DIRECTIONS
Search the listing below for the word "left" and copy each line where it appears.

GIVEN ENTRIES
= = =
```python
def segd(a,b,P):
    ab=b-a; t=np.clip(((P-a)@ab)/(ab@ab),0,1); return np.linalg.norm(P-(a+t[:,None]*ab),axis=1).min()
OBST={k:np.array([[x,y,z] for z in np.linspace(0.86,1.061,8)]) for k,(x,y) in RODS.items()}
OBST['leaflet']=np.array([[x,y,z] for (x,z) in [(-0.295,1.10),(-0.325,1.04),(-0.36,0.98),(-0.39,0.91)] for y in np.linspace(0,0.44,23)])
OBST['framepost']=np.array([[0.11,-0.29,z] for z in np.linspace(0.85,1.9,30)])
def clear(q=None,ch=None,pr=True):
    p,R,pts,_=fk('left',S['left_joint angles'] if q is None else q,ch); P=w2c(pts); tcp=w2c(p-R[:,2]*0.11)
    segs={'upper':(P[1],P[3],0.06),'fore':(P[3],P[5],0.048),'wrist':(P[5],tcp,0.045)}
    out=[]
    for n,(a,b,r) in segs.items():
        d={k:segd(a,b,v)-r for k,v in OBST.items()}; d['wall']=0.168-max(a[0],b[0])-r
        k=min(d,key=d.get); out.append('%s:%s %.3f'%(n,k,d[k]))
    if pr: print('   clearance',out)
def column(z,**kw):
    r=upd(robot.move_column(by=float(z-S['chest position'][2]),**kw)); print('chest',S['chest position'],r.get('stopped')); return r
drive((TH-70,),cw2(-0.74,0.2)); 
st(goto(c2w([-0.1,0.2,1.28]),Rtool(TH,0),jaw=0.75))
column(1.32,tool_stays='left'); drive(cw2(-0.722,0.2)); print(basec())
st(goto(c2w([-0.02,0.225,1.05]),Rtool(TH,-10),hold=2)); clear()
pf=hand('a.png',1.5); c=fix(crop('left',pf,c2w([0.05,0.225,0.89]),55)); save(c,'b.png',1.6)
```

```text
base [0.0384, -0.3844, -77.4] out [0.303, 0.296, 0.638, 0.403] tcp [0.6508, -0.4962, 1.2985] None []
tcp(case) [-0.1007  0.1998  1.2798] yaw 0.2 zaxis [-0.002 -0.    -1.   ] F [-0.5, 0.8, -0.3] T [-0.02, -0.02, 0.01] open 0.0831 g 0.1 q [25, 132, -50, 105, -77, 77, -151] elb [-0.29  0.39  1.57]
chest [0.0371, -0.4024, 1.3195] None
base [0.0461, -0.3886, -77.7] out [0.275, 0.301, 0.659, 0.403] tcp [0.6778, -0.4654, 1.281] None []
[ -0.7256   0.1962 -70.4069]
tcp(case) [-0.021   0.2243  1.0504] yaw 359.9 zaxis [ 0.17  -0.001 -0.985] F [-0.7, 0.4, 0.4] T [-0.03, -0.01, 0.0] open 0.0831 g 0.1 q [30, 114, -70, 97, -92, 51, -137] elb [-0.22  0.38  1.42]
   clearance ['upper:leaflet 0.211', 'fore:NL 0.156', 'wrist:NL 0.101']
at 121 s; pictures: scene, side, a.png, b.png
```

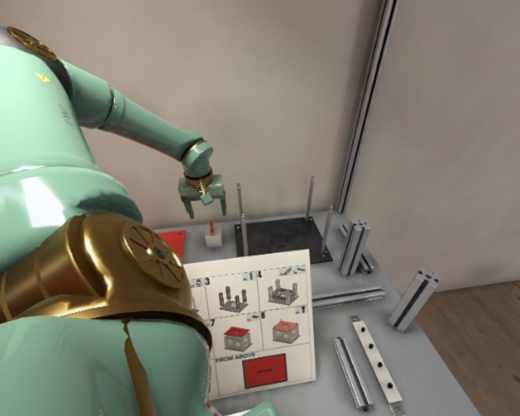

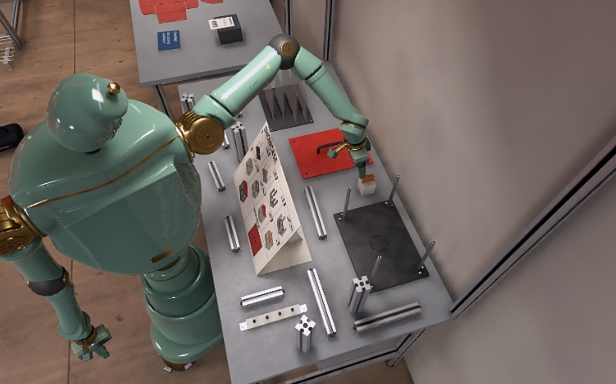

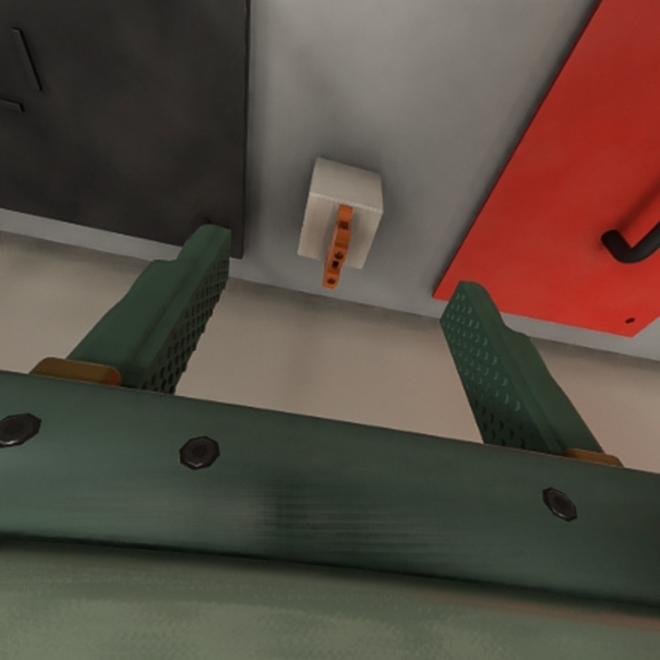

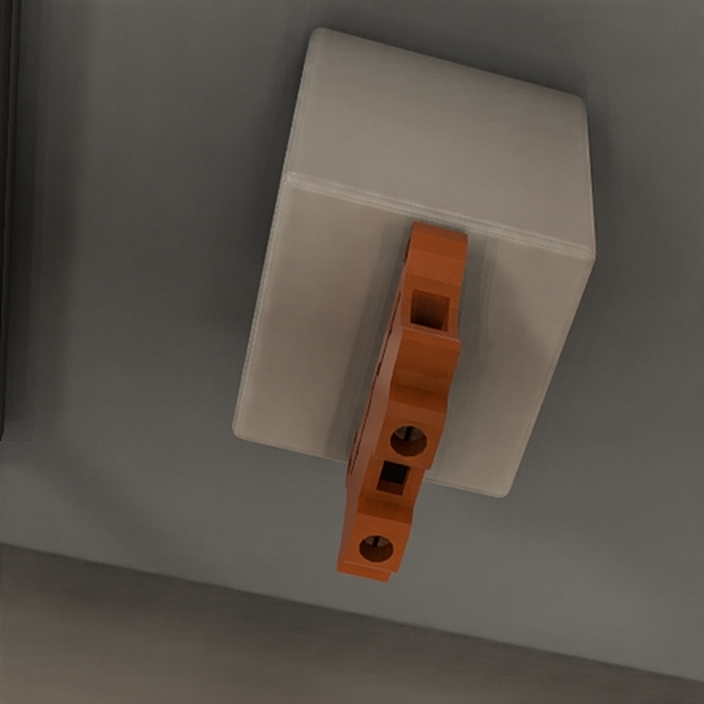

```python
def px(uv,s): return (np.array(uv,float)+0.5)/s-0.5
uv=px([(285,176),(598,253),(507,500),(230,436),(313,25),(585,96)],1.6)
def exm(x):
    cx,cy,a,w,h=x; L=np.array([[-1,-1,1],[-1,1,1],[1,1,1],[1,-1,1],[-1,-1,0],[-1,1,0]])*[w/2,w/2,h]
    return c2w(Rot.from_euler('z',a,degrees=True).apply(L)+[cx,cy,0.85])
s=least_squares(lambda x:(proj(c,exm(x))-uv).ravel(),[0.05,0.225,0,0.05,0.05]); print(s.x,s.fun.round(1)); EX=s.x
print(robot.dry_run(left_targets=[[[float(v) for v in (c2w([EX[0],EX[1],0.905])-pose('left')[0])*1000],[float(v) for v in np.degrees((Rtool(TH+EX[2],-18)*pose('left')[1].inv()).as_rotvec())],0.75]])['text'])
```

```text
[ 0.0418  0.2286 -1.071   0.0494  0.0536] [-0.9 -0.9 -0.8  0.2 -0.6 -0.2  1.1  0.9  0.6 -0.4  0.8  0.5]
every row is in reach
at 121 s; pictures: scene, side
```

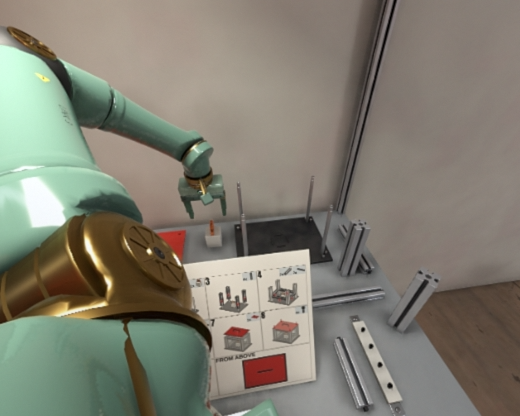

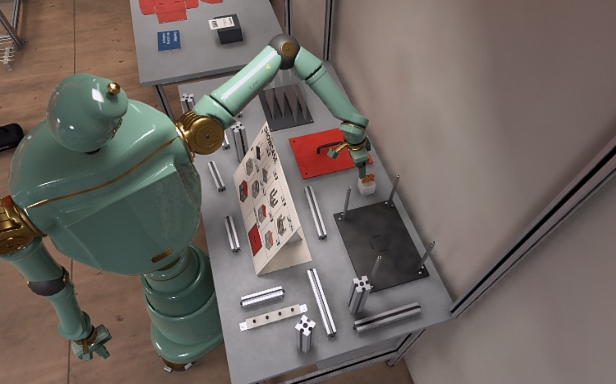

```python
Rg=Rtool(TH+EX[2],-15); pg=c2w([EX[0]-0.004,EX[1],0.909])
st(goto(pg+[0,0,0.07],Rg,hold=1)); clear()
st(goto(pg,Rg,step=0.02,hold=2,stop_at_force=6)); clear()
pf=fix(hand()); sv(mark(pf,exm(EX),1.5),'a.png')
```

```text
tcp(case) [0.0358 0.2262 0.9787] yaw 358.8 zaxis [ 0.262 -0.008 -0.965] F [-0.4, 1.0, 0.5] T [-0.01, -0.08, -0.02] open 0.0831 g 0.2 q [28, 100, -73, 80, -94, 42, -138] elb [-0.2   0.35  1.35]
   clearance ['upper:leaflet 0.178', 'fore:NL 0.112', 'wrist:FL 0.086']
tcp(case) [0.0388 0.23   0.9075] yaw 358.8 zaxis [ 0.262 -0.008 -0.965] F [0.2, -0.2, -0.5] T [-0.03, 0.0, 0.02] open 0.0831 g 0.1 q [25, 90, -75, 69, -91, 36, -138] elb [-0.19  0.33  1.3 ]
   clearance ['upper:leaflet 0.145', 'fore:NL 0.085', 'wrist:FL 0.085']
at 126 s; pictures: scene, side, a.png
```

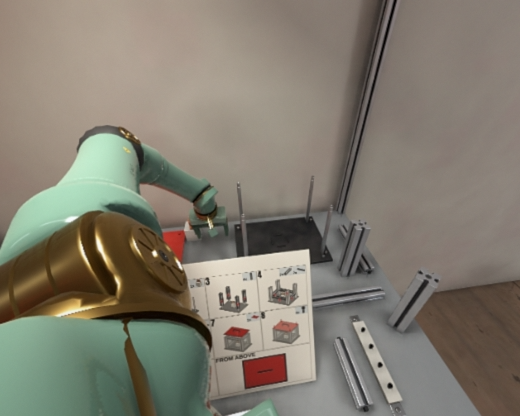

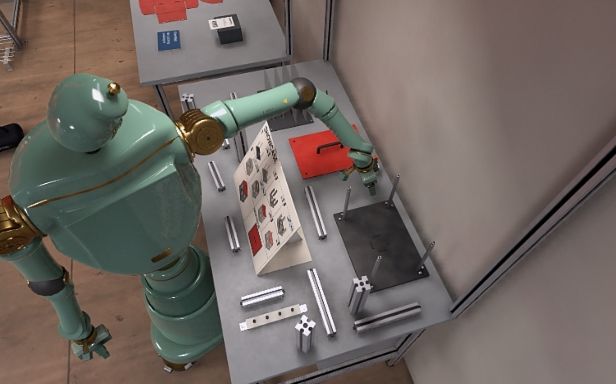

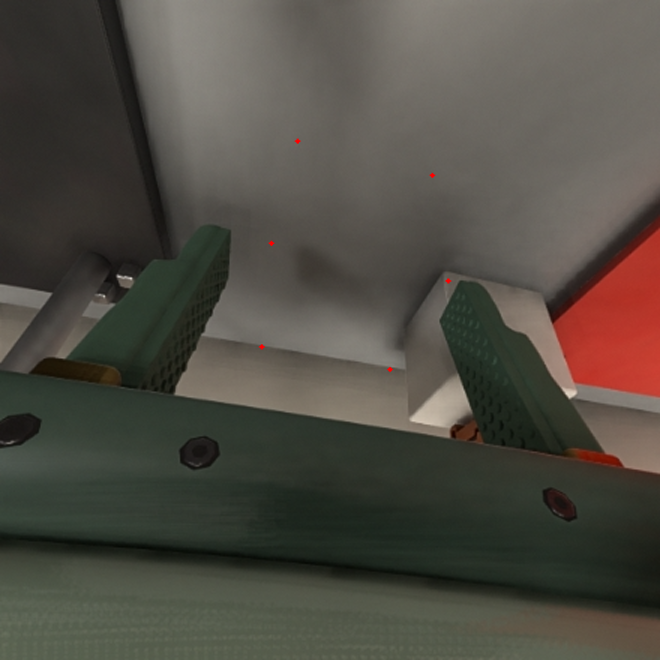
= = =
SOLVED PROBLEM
    p,R,pts,_=fk('left',S['left_joint angles'] if q is None else q,ch); P=w2c(pts); tcp=w2c(p-R[:,2]*0.11)
column(1.32,tool_stays='left'); drive(cw2(-0.722,0.2)); print(basec())
pf=hand('a.png',1.5); c=fix(crop('left',pf,c2w([0.05,0.225,0.89]),55)); save(c,'b.png',1.6)
print(robot.dry_run(left_targets=[[[float(v) for v in (c2w([EX[0],EX[1],0.905])-pose('left')[0])*1000],[float(v) for v in np.degrees((Rtool(TH+EX[2],-18)*pose('left')[1].inv()).as_rotvec())],0.75]])['text'])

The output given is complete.